Tribunal judiciaire de Marseille, le 3 avril 2025, n°23/01067

Le tribunal judiciaire de Marseille, le 3 avril 2025, a statué sur un litige concernant la prise en charge de frais de transport sanitaire. L’assurée, atteinte d’une affection de longue durée, contestait le refus de remboursement de multiples trajets pour des séances de kinésithérapie. La juridiction a rejeté son recours en confirmant les décisions de la caisse. Elle a ainsi rappelé les conditions strictes de formalisme préalable exigées pour la prise en charge, en l’absence de circonstances d’urgence dûment établies.

Le formalisme préalable de la prescription médicale

La décision réaffirme le caractère impératif de la prescription établie avant le transport. Le tribunal souligne que la réglementation prévoit un principe général assorti d’une exception pour le cas d’urgence. En l’espèce, il constate qu’aucune notion d’urgence n’a été mentionnée dans le dossier. Il en déduit logiquement que les prescriptions auraient dû être établies avant l’exécution des prestations litigieuses. Ce point est essentiel pour garantir le contrôle médical préalable des dépenses de santé.

La jurisprudence de la Cour de cassation insiste sur cette exigence. « En statuant ainsi, alors qu’en l’absence d’urgence attestée par le médecin prescripteur, d’une part, la prescription médicale établie a posteriori n’était pas de nature à justifier la prise en charge » (Cass. Deuxième chambre civile, le 16 novembre 2023, n°21-25.194). Le tribunal de Marseille applique strictement ce principe.
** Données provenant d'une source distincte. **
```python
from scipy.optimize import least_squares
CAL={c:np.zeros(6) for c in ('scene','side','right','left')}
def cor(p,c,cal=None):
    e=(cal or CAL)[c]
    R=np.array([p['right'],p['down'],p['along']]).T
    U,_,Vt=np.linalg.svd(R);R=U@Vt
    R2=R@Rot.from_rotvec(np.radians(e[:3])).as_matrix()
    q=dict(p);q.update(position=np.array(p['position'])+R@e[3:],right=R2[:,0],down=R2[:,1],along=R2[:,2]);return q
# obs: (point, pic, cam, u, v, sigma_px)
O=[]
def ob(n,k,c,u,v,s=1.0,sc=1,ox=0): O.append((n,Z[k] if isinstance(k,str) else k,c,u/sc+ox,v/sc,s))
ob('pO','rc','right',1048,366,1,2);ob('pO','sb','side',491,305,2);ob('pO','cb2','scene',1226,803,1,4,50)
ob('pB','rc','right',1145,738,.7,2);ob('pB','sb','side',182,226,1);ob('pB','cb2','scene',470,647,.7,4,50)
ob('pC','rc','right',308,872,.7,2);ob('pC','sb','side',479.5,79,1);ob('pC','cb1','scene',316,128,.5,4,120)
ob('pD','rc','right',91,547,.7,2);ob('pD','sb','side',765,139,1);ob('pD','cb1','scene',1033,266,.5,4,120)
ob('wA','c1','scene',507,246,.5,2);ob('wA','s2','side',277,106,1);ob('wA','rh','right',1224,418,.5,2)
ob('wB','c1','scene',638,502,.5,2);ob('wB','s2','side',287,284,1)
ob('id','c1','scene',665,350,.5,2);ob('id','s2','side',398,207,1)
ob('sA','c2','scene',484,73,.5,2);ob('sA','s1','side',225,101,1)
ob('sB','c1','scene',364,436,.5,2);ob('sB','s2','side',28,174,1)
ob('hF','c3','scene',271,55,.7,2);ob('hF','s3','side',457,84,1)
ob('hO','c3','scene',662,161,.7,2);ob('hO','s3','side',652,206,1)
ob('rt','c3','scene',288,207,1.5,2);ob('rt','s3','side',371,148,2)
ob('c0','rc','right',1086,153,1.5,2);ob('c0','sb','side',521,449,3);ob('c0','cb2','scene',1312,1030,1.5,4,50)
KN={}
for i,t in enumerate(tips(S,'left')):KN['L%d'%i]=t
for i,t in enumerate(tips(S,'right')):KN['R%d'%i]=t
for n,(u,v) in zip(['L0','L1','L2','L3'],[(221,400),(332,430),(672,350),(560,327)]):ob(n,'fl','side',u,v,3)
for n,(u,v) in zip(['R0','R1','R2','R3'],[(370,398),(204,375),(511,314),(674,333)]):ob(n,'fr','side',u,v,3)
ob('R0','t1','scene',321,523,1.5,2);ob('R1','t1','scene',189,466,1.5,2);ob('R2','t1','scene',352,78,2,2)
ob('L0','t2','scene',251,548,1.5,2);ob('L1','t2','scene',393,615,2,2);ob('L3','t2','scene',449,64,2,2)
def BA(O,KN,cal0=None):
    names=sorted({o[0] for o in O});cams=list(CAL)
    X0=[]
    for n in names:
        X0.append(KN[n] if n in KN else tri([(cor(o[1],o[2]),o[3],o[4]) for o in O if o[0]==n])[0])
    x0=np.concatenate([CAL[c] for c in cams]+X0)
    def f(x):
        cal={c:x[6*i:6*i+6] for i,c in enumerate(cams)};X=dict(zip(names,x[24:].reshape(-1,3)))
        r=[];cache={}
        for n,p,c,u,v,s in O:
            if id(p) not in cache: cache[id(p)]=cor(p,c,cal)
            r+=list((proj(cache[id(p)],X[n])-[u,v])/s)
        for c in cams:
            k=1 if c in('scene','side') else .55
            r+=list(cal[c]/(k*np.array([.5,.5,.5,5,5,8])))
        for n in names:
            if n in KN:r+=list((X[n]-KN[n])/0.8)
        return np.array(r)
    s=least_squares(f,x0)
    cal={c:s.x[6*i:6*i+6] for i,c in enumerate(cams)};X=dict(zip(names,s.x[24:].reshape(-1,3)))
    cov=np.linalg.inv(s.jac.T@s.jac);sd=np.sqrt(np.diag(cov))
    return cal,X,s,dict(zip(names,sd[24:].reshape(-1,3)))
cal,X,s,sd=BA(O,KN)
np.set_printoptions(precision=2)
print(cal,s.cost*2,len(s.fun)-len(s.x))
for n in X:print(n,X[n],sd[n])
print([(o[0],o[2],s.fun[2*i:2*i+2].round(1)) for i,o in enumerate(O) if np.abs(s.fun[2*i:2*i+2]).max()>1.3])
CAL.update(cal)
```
La solution vise à prévenir les abus et à rationaliser les dépenses de l’assurance maladie sans nuire aux soins nécessaires.

L’absence de justification par l’état d’urgence

Le rejet du recours repose sur l’absence de preuve d’un état d’urgence. Le tribunal relève simplement qu’aucune notion d’urgence n’a été mentionnée. Il n’entre pas dans l’appréciation de l’état de santé de l’assurée pour créer une exception au formalisme. La charge de la preuve pèse ainsi sur le demandeur qui invoque l’urgence. Cette approche est conforme à une lecture stricte des textes qui encadrent les exceptions aux règles de procédure.

La décision rappelle que l’urgence doit être attestée par le médecin prescripteur lui-même. Elle ne peut pas être déduite rétrospectivement par le juge ou l’assuré. Cette rigueur procédurale protège l’intégrité du système de remboursement. Elle garantit une égalité de traitement entre tous les assurés soumis aux mêmes règles. La portée de l’arrêt est donc de confirmer la nécessité d’une attestation médicale explicite pour tout transport prescrit a posteriori.